I guess consultants are learning AI to keep the cash flow going? If I owned a station, they would be the first line item on my budget to go. They simply are no longer needed. AI can do the programming, the production, and everything else. Consulting became irrelevant when streaming took off in my humble opinion.
You know, I never hear of AI replacing GM’s, consultants, or owners.
It’s interesting … truthfully I think AI tech in and of itself is heading for a plateau sooner than [most] people think, and the only ones who’ll be left holding the bill are those who are buying in too heavily today.
It’s telling that the best application described here (if “best” could even be assessed as such) of a station using AI tech essentially mocks it in jest while it operates. It’s a novelty that I hope more people in the industry (& beyond) wisen up to way quicker.

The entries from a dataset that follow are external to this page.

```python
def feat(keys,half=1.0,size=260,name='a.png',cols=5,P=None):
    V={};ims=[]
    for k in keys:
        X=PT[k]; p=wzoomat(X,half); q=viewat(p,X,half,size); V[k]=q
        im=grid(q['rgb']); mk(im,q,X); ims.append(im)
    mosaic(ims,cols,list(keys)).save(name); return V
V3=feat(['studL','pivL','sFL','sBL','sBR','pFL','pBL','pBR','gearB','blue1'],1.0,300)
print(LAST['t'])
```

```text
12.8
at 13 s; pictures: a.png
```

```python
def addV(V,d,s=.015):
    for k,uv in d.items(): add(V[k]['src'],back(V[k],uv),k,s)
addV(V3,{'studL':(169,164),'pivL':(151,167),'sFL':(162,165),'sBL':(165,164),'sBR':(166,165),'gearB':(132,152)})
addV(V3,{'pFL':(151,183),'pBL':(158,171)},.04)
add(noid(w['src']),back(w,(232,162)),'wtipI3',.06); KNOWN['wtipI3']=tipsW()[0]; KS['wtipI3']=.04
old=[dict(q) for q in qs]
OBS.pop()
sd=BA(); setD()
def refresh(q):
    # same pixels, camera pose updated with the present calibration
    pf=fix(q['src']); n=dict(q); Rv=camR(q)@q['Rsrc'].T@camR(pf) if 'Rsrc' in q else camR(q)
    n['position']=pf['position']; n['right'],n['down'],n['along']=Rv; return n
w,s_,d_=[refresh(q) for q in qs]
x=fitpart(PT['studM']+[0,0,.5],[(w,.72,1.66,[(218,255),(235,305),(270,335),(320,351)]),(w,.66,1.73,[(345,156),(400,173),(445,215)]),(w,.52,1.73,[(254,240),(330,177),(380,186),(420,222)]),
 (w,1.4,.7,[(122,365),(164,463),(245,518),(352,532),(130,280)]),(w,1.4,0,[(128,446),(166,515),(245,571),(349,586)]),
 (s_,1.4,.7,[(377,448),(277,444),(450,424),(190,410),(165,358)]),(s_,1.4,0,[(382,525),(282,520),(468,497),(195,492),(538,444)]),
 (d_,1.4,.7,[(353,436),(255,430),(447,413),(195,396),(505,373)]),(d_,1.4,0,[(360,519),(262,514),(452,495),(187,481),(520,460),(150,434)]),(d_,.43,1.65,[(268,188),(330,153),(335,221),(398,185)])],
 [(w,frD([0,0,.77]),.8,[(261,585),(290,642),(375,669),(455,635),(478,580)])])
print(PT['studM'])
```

As a true radio fan over the past 40+ years, I don’t want to hear AI, I want to hear real people with real stories, real emotion and be able to connect. It’s also pathetic that Spotify has AI with “DJ X”….what is this world coming to.
On a side note, I see Robby Bridges opined. I 100% agree with him, and miss him from his days in Detroit!
Comments here are well put. For my part, I’m waiting for the first AI talk show host. Rushbot, anyone?